Pada 2 Januari 1946, Soekarno mengumpulkan pejabat Indonesia yang kala itu masih seumpama gerilyawan. Menurut catatan Cindy Adams dalam buku biografi Bung Karno, Penyambung Lidah Rakyat Indonesia (1966), dalam rapat tersebut Bung Karno memutuskan mengungsi ke Yogyakarta. “Kita akan memindahkan ibu kota besok malam. Tidak ada seorang pun dari saudara boleh membawa harta benda. Aku juga tidak.”

Maka, setelah segala kemungkinan dihitung, mereka pun berangkat ke Yogyakarta secara diam-diam.

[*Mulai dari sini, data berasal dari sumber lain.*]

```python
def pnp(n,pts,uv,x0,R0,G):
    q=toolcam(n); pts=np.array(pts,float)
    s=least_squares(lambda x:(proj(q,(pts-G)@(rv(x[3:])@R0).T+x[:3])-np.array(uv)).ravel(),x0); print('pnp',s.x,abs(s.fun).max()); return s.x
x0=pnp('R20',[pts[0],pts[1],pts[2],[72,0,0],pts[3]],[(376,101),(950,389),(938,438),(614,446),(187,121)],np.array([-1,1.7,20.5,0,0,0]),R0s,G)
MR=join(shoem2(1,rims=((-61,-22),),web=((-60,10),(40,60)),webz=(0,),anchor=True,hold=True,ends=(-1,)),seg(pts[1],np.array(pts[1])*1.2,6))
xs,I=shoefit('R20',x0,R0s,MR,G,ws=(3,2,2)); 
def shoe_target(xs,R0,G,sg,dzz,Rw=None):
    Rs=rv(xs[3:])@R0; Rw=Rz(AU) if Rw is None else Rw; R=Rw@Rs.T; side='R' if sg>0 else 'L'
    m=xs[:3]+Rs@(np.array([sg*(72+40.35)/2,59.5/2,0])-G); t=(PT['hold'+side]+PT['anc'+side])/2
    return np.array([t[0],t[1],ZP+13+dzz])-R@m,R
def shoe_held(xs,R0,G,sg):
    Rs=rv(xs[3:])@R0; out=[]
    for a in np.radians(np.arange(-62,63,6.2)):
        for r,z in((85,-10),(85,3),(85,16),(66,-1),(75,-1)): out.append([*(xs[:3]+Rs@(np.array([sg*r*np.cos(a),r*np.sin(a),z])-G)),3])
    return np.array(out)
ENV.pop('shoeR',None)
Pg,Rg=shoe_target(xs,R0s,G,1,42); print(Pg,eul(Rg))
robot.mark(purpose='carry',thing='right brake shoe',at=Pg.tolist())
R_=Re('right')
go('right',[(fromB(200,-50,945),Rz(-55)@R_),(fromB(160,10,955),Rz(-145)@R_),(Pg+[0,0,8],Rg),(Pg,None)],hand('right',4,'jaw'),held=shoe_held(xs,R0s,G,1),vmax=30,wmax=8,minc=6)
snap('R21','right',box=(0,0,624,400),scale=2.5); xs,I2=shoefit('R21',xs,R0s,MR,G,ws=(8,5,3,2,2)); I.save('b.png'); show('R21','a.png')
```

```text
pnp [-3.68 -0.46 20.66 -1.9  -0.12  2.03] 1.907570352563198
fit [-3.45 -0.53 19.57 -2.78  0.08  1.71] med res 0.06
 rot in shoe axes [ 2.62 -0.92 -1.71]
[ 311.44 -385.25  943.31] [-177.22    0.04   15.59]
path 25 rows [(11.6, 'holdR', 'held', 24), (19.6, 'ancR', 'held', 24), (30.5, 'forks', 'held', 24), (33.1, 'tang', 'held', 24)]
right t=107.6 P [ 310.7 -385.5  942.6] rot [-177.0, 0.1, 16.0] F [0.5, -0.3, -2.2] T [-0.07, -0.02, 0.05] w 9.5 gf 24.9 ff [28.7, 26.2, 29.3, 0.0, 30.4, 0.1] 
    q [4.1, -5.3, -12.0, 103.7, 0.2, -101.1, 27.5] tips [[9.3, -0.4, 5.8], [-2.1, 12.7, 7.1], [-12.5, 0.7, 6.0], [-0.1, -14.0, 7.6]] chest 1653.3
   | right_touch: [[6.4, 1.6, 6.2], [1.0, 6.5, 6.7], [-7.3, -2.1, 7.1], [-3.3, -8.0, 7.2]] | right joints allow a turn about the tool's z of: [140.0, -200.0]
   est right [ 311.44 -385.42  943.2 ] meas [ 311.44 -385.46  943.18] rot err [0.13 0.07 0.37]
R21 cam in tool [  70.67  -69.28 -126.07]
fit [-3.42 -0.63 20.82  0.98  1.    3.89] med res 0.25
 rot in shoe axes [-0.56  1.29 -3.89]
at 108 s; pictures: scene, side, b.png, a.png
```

Kabar Kemerdekaan Indonesia Sampai ke Aceh

Nun di Aceh, 2471.31 km dari Jakarta, pada 17 Agustus 1945, Teuku Hamid Azwar yang baru pulang dari salat Jumat di Masjid Raya Baiturahman, tidak tahu bahwa Indonesia sudah diproklamirkan. Hanya saja, pada 15 Agustus 1945, kesatuan militer Jepang di Aceh telah dibubarkan. Kesatuan Giyu Gun dibubarkan pada tengah hari, dalam upacara yang sangat singkat.

Teuku Hamid Azwar dan sejumlah perwira Giyu Gun lainnya melakukan penelitian, mereka mendapatkan setitik informasi bahwa Jepang telah kalah perang di front Asia Timur Raya. Selain itu Belanda akan segera kembali untuk berkuasa.

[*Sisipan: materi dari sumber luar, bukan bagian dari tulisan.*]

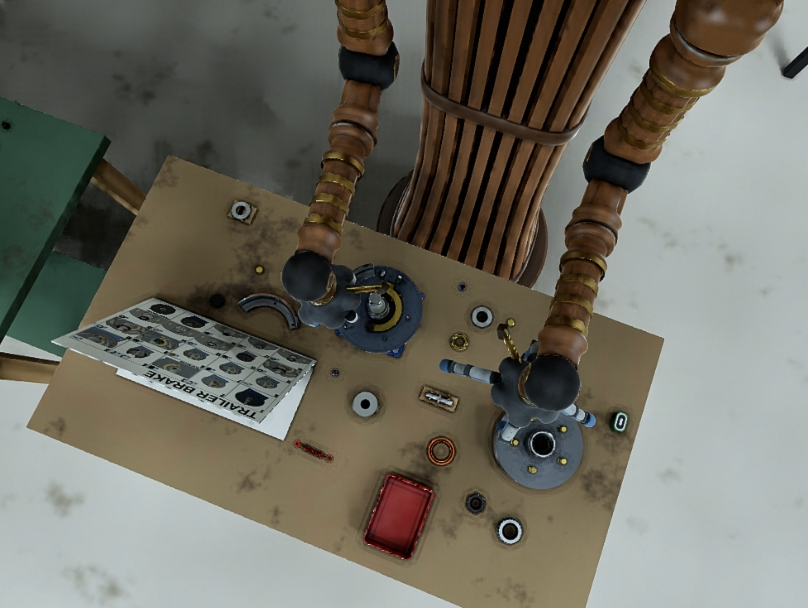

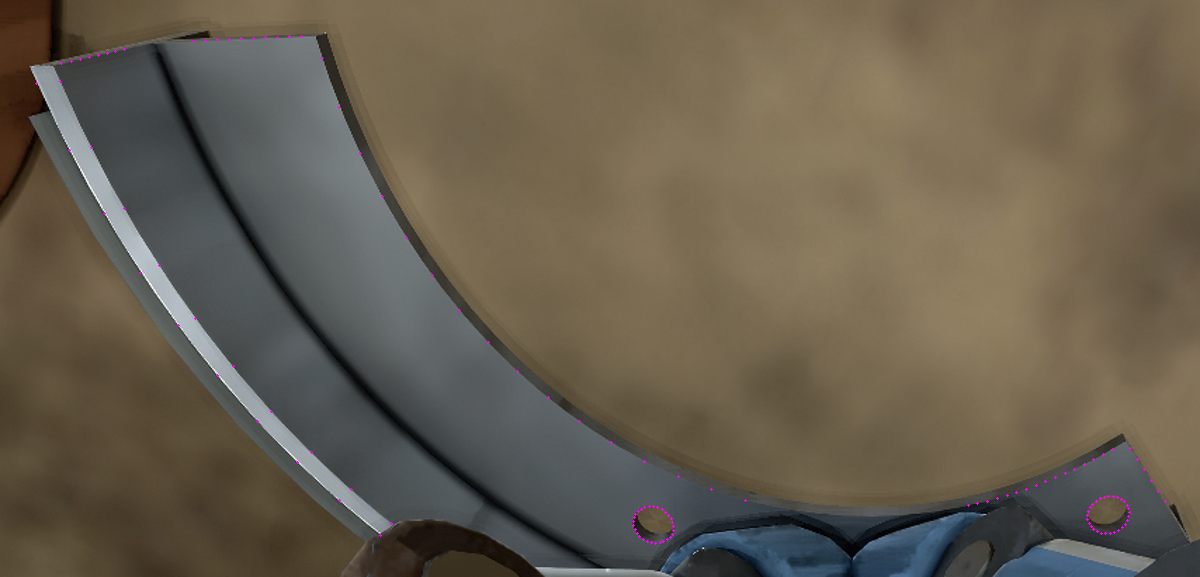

Pada 23 Agustus 1945, Residen Jepang yang berkuasa di Aceh, memanggil 5 tokoh Aceh ke kediamannya. Para tokoh tersebut yaitu Teuku Nyak Arief, Teuku Muhammad Ali Panglima Polim, Teuku Ahmad Djeunib—abang Kandung Teuku Hamid Azwar, Teungku Daoed Beureueh, dan Said Abu Bakar.

Dengan tetap menyembunyikan kekalahannya, Residen Shazaburo Iino mengatakan bahwa Jepang telah berdamai dengan Sekutu. Ia juga masih menyembunyikan informasi bahwa Indonesia sudah diproklamirkan di Jakarta pada 17 Agustus 1945.

Para pemimpin Aceh yang terdiri dari Teuku Nyak Arief, Teuku Ahmad Djeunib, Teuku Teungoh, Hanafiah, dan Teuku Abdul Hamid, berkumpul di kediaman Ahmad Djeunib pada 22 Agustus 1945. Pertemuan itu terjadi pada pagi hari.

Mereka membicarakan tentang kekalahan Jepang dan langkah-langkah yang akan ditempuh. Di tengah perbincangan itu, tiba-tiba datang Ahmad Pos. Dengan terengah-engah, dia mengetuk pintu dan memberitahu bahwa ia telah mendengar kabar dari radio bahwa Indonesia telah diproklamirkan di Jakarta pada 17 Agustus 1945.

Kabar tersebut disambut gembira, sekaligus dilema. Jepang masih berkuasa penuh di Aceh, dan di Sabang, Sekutu telah datang dengan armada yang luar biasa.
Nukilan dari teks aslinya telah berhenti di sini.